ABUJA, Nigeria — Boko Haram and their kidnapping of nearly three hundred Nigerian schoolgirls has sparked an international debate about the link between violence and poverty. The extremist group, formed in the impoverished region of Maiduguri in 2002, has focused its recruitment efforts on penniless young men and children, offering financial security and vengeance against the western world.
While officially denounced by the wider Islamic community, Boko Haram has grown in power during the last decade. The Nigerian government has done little to stop them. Meanwhile, Nigeria’s women and girls have lived in a state of fear, heightened by the recent raid of the girls’ school and the abduction of its students.
In a recent CNN report, Imam Mohamed Magid, representative and president of the Islamic Society of North America, and Ritu Sharma, co-founder of Women Thrive Worldwide, have blamed the extremists’ foot-hold on the unacceptable levels of poverty in Nigeria and its neighboring states. “It is little wonder,” say Magid and Sharma, “that the local population is disillusioned, and in some cases tempted by misleading promises of something better.”
Yet “temptation” to criminal behavior does not complete the equation. The link between violence and poverty is a complicated one, comprised of many strings and hidden chains. Studies both of genetics and of law are showing that violence and poverty are more closely connected than previously imagined. Both these factors contribute to the perpetuation of poverty and the violence that shadows it.
Gary Haugen is the author of “The Locust Effect: Why the End of Poverty Requires the End of Violence.” In his book, Haugen acknowledges the traditional contributors to poverty — hunger, corrupt politicians, disease and more — but he directs his focus at the judicial system. For the world’s poor, the legal system is another contributor to violence.
Gender-based violence, slavery, police brutality and land theft are all protected by law in some countries, especially those that were formerly colonial possessions. The perpetrators of these violent crimes benefit from the law because that legislation is in most cases a hold-over from colonial rule, when courts were meant to protect the crown and to profit off the poor or vulnerable.
Haugen argues that commonplace acts of violence like domestic abuse and police brutality may be greater contributors to poverty than even war or genocide, trapping the poor in an institution-driven loop with minimal concern for their well-being.
When it comes to remedying this situation, Haugen urges that nations be index-ranked according to their justice systems. He hopes that such a scale, like those used to evaluate economics, poverty and education, may put the quiet crisis into perspective and inspire action.
Coming at the problem from another angle, scientists in South Africa have conducted groundbreaking research into the genetics of poverty. Barak Morgan and his team at the University of Cape Town have detected a condition that they term “toxic stress.”
Found predominantly among poor communities, toxic stress is a broad term for a series of harmful epigenetic markers that implant themselves on a child’s DNA during early development. The markers may appear for a range of purposes, including poor nutrition, lack of nurturing, neglect, the constant stress of poverty and physical or emotional violence.
The first three years of a child’s life are the most crucial. Though childhood has long been the focus of research, Morgan and other scientists are working to narrow the focus to a period of 1000 days. Studies show that babies and infants are more sensitive to their environments during these first three years than they will be at any other time in their lives. During this period, negative environmental stimuli can have devastating results.
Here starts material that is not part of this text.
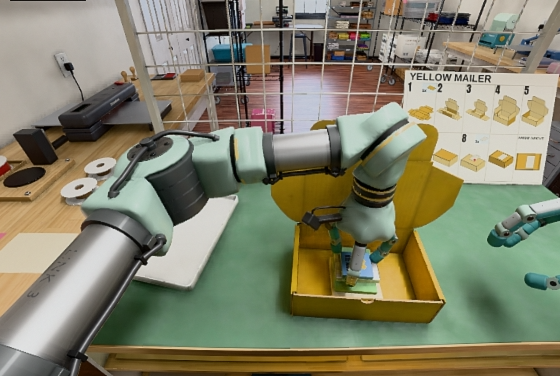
In the same way that positive stimuli aid in children’s brain development, negative stimuli like stress and malnourishment can impede it, preconditioning an infant to poor self-regulation and a kind of stunted emotional state. An adult who experienced toxic stress as a child, according to Morgan, is more likely to face financial difficulty, develop substance abuse problems, earn a lower income, suffer poor physical health, become a criminal or even commit suicide.
Exacerbating the problem, sufferers of toxic stress are more likely than non-sufferers to raise their children in a toxic environment. Overcoming toxic stress then becomes a generational battle.
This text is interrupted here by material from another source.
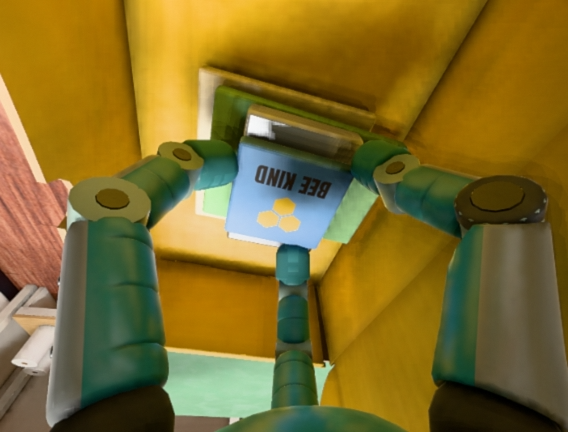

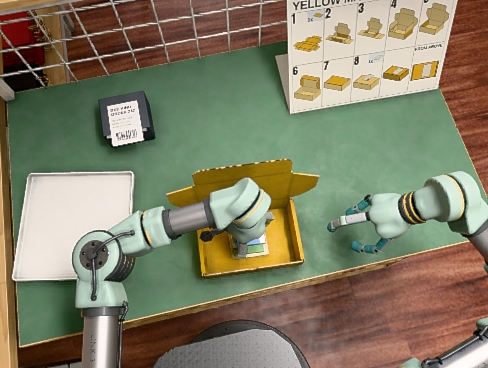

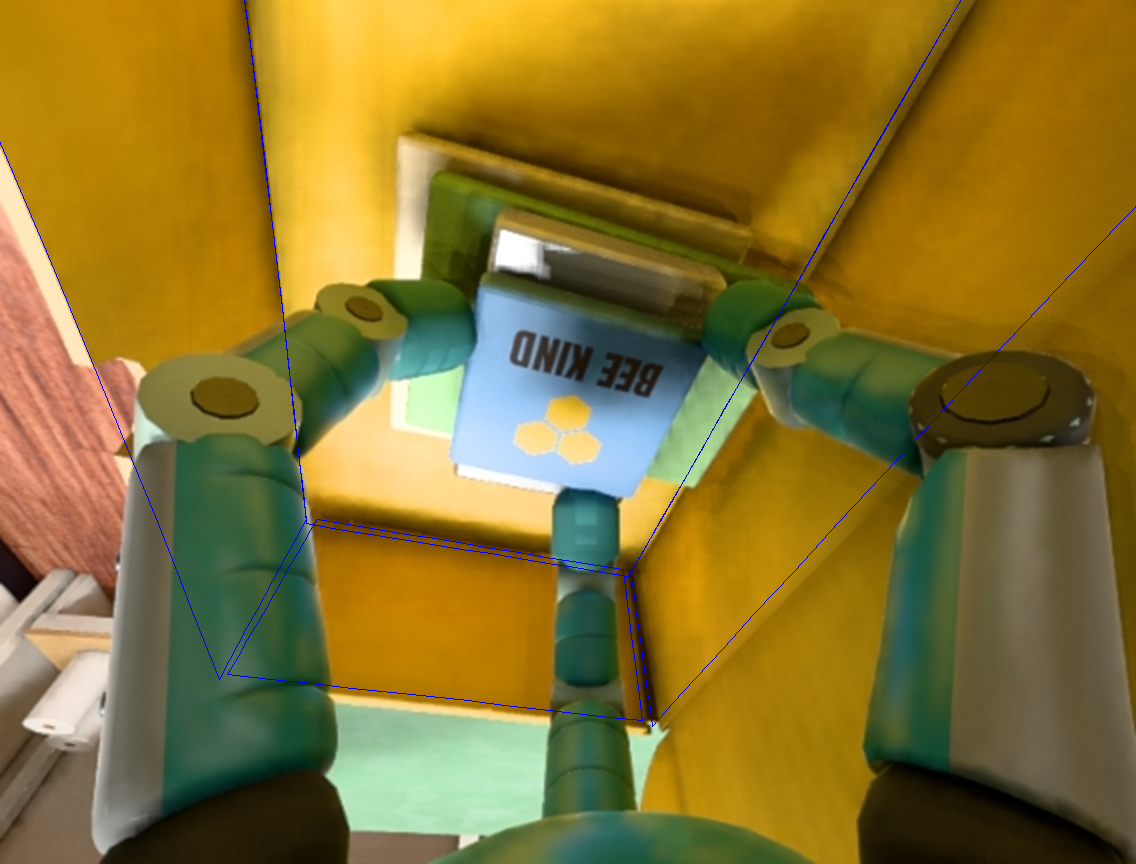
Morgan hopes that his findings will be leverage for improving the care of babies and infants in poverty-stricken areas. After all, preventing or reducing toxic stress is not only easier but cheaper than trying to make corrections during later childhood and eventually adulthood.
In South Africa, health workers are proving useful in combating toxic stress. They visit new mothers and take the time to teach them about proper infant care.
When health workers are not available, cash transfers may be the ticket to curbing stress-induced poverty. In exchange for sending their children to school, attending post-pregnancy workshops and immunizing their children, mothers in some countries can receive government stipends. This money can be spent on school, nutritious food, medicine or home improvement, all of which improve a child’s environment even more.
The link between violence and poverty is a strong and long-standing one, but pioneers like Haugen and Morgan continue to deepen our understanding of this complex topic.
And with greater understanding comes a greater power to act.